Regia di Luigi Petrini vedi scheda film
Un puglie campano, dopo aver assistito all’omicidio del padre per mano di un boss della camorra, trova nello sport il suo riscatto. La sorellina adolescente, che ha perso la parola in seguito a quell’attentato, lo segue come sua prima tifosa.
Dopo un rapido apprendistato che conta due titoli in qualità di aiuto di Campogalliani e di Baldi (rispettivamente Rosmunda e Alboino e Due selvaggi a corte), Luigi Petrini passa in prima persona dietro la macchina da presa nel 1964 (Una storia di notte) e comincia quindi a licenziare pellicole popolari a basso o bassissimo budget.
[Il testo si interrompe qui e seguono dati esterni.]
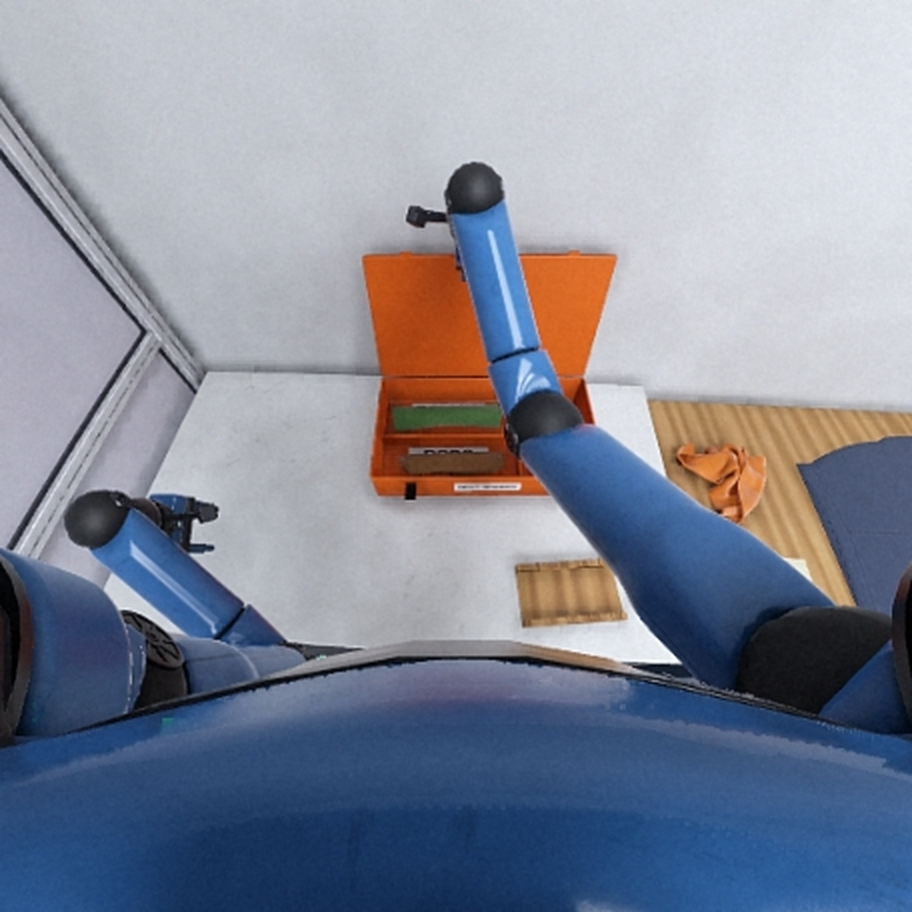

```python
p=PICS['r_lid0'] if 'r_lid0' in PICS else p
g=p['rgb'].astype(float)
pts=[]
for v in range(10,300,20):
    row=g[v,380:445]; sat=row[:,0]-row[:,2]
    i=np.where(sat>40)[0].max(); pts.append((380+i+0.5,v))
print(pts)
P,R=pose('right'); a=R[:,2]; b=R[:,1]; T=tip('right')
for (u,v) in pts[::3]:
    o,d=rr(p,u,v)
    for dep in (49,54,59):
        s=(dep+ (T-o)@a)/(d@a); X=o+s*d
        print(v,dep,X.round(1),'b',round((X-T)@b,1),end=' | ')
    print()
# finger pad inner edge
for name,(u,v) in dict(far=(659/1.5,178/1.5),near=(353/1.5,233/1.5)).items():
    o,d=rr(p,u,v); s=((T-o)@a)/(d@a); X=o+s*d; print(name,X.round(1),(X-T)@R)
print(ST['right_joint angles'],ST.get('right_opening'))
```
Con buona frequenza proseguirà con tale ruolino di marcia per una quindicina d’anni, per poi evidentemente arrendersi al declino del film di genere e all’ascesa di canali televisivi privati e homevideo. Fra le sue ultime produzioni c’è questo Ring, un film a dir poco sconclusionato che mette insieme elementi di poliziottesco/gangster in salsa camorristica con aperti riferimenti alle tipiche incursioni cinematografiche di quegli anni nell’universo sportivo (non a caso il banalissimo titolo si riferisce al quadrato della boxe), per sfociare infine in un vero e proprio lacrima movie, altro elemento basilare della produzione sul grande schermo italiano dell’epoca. Ring è, insomma, un guazzabuglio senza capo né coda che fa leva su una storia (sceneggiatura di Elfriede Gang e del regista) raffazzonata e pulsante emozioni forti, e una serie di interpreti presi dalle terze linee: Mario Cutini, Stella Carnacina, Nino Vingelli, Nikki Gentile, Armando Marra e la giovanissima Giorgia Lepore, con parti minori anche per l’esordiente Vittorio Vitolo – meglio noto in futuro come Victor Cavallo – e per il caratterista milanese, ma spesso come qui doppiato con accento emiliano, Pupo De Luca. Nemmeno il ritmo o l’azione salvano un minimo la blanda narrazione. 2,5/10.